See Abdelaziz (2016).□

Remark 2

Relation (13) can be obtained using the singular value decomposition (SVD) for \( \left( {\begin{array}{*{20}c} {\lambda_{i}^{2} M + \lambda_{i} D + K} & C \\ \end{array} } \right), \forall i, \) where matrices H_i and Q_i are orthogonal, \( {{\varSigma }}_{i} = {\text{diag}}\left( {\begin{array}{*{20}c} {\sigma_{i1} } & {\sigma_{i2} } & \cdots & {\sigma_{in} } \\ \end{array} } \right) \) is nonsingular, \( \sigma_{i1} \ge \sigma_{i2} \ge \cdots \ge \sigma_{in} > 0 \). Further, matrices Q_i1 and Q_i2 are obtained by

$$ Q_{i1} = \left( {\begin{array}{*{20}c} {I_{n} } & {0_{n,r} } \\ \end{array} } \right)Q_{i} \left( {\begin{array}{*{20}c} {0_{n,r} } \\ {I_{r} } \\ \end{array} } \right) \,{\text{and}}\, Q_{i2} = \left( {\begin{array}{*{20}c} {0_{r,n} } & {I_{r} } \\ \end{array} } \right)Q_{i} \left( {\begin{array}{*{20}c} {0_{n,r} } \\ {I_{r} } \\ \end{array} } \right). $$

Remark 3

Note that the parametric solution (12) includes the design vectors \( \theta_{i} , \forall i \), which represent the degrees-of-freedom offered by displacement–acceleration feedback. Accordingly, the design vectors \( \theta_{i} , \forall i, \) can be utilized as a basic parameter optimization for the closed-loop system (3).

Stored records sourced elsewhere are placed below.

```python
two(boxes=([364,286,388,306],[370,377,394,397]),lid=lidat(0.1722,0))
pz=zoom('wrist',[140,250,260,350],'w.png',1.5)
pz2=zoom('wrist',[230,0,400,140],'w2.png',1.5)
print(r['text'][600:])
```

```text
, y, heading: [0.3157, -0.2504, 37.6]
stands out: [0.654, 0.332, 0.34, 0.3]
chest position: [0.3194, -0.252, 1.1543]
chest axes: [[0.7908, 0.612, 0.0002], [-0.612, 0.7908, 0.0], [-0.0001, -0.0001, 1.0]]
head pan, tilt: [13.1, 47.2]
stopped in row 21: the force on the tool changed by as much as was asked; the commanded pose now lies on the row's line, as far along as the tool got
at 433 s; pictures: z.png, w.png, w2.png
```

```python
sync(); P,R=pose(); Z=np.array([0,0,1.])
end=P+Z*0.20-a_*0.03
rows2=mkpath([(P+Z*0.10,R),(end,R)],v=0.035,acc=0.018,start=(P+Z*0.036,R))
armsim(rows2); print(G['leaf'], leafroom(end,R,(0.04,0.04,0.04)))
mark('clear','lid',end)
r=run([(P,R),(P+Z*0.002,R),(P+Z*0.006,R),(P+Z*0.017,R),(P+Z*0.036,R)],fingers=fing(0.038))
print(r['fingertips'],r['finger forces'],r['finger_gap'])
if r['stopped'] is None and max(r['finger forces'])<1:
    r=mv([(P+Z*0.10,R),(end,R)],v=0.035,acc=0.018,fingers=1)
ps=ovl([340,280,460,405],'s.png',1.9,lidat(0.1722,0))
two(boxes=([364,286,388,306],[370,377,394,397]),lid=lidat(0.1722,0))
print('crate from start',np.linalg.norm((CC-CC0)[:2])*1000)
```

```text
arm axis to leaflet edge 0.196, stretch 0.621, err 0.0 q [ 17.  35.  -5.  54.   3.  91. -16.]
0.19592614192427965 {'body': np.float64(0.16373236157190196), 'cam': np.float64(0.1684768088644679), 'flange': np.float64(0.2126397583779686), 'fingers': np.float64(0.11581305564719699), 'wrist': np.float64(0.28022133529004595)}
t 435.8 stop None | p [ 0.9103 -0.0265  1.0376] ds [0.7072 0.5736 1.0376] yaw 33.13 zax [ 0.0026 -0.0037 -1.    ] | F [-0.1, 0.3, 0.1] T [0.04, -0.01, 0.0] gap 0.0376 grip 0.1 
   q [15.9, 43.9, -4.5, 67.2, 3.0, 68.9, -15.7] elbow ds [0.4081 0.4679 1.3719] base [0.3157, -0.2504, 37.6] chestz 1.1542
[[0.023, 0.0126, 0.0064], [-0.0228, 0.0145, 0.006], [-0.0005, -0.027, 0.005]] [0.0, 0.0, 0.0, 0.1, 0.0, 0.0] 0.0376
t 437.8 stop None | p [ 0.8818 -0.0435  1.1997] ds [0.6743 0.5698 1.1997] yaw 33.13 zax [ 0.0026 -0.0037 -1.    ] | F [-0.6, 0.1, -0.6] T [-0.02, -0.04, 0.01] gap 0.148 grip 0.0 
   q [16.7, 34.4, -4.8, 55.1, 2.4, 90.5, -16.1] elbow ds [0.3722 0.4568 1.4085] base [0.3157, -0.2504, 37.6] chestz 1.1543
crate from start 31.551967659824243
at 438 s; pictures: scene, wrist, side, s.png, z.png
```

4 Robust and Minimum Norm Controller Design

In this section, an efficient method is proposed to obtain the robust and minimum norm controller design. In many practical cases, there often exist parameter variations or perturbations in the system model. It is well known that the presence of uncertainty in the model greatly influences the control performance and stability of the closed-loop system. Consequently, designing a controller that can tolerate parameter variations or perturbations in the system model is the current research interest. The robust and minimum norm controller design tries to utilize the freedom over the closed-loop eigenvectors to arrange them such that the closed-loop system becomes insensitive to parameter variations.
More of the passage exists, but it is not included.